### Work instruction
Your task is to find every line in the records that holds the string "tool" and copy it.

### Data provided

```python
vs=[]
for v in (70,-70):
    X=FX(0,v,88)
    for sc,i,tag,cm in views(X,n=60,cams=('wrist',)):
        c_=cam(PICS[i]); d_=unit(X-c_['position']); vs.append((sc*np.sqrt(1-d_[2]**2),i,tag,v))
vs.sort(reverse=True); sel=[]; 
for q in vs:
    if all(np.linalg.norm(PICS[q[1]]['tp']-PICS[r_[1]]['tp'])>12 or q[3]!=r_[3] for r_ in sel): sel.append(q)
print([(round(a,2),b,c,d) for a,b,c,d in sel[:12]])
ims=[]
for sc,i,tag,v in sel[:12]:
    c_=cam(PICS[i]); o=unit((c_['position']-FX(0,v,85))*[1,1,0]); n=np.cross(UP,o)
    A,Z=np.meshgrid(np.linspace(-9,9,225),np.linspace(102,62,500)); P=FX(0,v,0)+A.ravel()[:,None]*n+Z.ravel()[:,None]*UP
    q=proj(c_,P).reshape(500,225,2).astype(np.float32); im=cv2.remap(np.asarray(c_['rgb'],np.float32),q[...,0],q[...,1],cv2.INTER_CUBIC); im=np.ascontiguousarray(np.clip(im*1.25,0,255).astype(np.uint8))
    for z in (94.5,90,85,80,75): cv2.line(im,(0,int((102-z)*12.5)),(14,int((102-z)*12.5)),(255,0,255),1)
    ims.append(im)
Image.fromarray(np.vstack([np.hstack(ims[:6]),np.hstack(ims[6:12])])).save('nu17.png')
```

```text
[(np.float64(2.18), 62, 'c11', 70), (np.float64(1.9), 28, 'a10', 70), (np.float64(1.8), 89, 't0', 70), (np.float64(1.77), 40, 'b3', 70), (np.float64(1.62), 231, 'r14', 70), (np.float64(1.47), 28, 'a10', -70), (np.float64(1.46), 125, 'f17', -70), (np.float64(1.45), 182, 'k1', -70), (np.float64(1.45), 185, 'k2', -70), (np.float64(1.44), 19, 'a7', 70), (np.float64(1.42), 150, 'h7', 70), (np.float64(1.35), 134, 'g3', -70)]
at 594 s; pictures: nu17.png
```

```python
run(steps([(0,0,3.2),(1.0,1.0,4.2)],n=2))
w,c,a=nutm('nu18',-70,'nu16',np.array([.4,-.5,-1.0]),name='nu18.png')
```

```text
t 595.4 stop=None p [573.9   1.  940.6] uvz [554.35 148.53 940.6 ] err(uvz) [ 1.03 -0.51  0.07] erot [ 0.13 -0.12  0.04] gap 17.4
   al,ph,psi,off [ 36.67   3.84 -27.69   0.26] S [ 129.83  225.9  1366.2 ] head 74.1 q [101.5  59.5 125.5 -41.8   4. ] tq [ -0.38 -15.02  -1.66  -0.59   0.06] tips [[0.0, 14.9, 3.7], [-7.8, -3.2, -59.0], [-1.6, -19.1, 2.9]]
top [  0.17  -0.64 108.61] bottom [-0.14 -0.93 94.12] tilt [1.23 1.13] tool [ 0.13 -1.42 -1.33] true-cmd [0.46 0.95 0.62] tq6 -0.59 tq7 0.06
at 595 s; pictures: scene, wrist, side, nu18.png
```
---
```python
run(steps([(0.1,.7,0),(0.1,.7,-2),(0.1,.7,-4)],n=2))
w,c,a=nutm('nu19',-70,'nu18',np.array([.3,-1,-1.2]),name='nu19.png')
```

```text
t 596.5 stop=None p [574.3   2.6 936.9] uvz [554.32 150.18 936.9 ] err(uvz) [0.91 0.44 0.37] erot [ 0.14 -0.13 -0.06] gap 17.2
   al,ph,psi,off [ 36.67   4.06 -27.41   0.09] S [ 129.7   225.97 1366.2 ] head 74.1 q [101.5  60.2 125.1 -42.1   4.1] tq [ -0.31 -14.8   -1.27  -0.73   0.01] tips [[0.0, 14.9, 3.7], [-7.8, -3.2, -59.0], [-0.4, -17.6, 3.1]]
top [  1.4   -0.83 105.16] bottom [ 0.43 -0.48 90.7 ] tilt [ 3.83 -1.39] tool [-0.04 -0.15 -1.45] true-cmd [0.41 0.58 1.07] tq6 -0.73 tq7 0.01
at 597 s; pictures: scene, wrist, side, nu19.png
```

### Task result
top [  0.17  -0.64 108.61] bottom [-0.14 -0.93 94.12] tilt [1.23 1.13] tool [ 0.13 -1.42 -1.33] true-cmd [0.46 0.95 0.62] tq6 -0.59 tq7 0.06
top [  1.4   -0.83 105.16] bottom [ 0.43 -0.48 90.7 ] tilt [ 3.83 -1.39] tool [-0.04 -0.15 -1.45] true-cmd [0.41 0.58 1.07] tq6 -0.73 tq7 0.01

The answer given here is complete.